Know the Difference Between Savings and Investment Plans

Financial planning for the future is diversified with various financial products. Savings and investment plans are predominant and prove beneficial in the long term. When choosing between savings and investment plans, it is important to understand the difference to maximise benefits. Let us understand what they mean and later know the differences here.

What are Savings Plans?

A savings plan for future financial needs is a way to accumulate a portion of your income regularly to make it a large corpus in the long term. With an insurance savings plan, you can benefit from receiving a life cover while ensuring guaranteed returns on maturity.
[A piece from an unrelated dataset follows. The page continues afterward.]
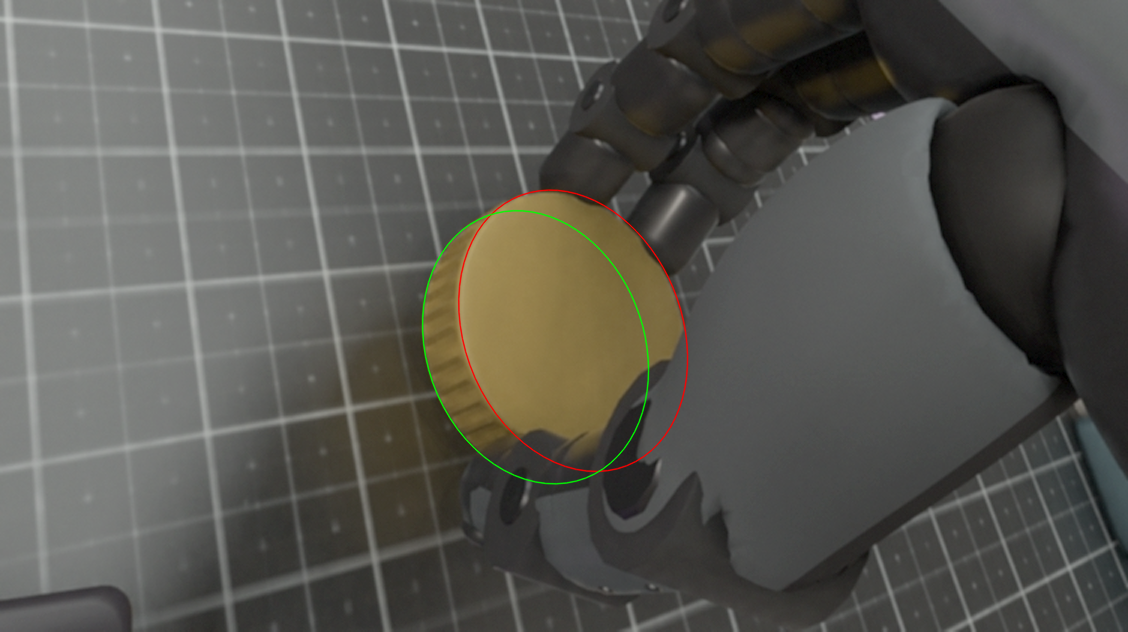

You can also customise the plan based on your preference to serve your financial needs appropriately.

For instance, the Tata AIA life insurance plan with life cover and savings benefits offers the option to receive the guaranteed returns as a regular income for a defined income period or as an endowment benefit. Therefore, it is a safe and secure method to increase your savings.

What are Investment Plans?

Investment plans are financial products that help you invest money to create wealth for future financial needs. It can be investing in real estate, financial securities, and other similar products that appreciate capital. You have to choose the investment plans based on your risk profile to secure your returns. Also, you can combine investment and life cover in a single life insurance policy such as ULIPs.

Saving vs Investment Plans

Understanding the difference between savings and investment plans help you make smart financial decisions in life. Here are a few factors to help them distinguish better.

  1. Purpose – Purpose is another important factor that helps you identify the right financial product for your financial needs. If you want to secure a portion of your income safely for your future financial needs or defined money goals, you can choose a savings plan in India. On the other hand, choose an investment solution if you intend to appreciate your capital for future financial needs and can afford to take a quantifiable risk.
  2. Risk – Savings and investment plans differ based on the risk involved in the financial product. Insurance savings plans are highly secure as they reserve your savings in the long term to provide it as a guaranteed return on maturity while providing a life cover. If you have parked your funds in a savings plan, you can stay peaceful without monitoring the risk factors that affect your fund value.

On the other hand, as investment plans are based on market movements, it involves a huge amount of risk. However, you can secure your money by investing based on your conservative or aggressive risk appetite. With adequate knowledge and experience, you can appreciate your capital by choosing the right products based on your income and future financial needs.

  1. Liquidity – Liquidity is an important factor that determines the purpose of your financial assets. As the amount in your savings plan gets added periodically, you can open it to receive the saved funds accumulated for an emergency or other purposes.

However, as investment plans are based on external social, economic and political factors that affect the market price movements, the invested fund may vary in value, either increased or decreased. Therefore, while you have the flexibility to take out money from your savings and investment plans based on the product features, it is always advised not to do so to help your fund increase in value in the long term.


Savings and investment plans have distinct policy features. First, understand the difference between savings and investment to know the right solution for your requirements. Second, evaluate your steady flow of income and future financial commitments and then choose the right product for your financial needs. And, to maximise the benefits, stay invested in your savings or investment plans in the long term!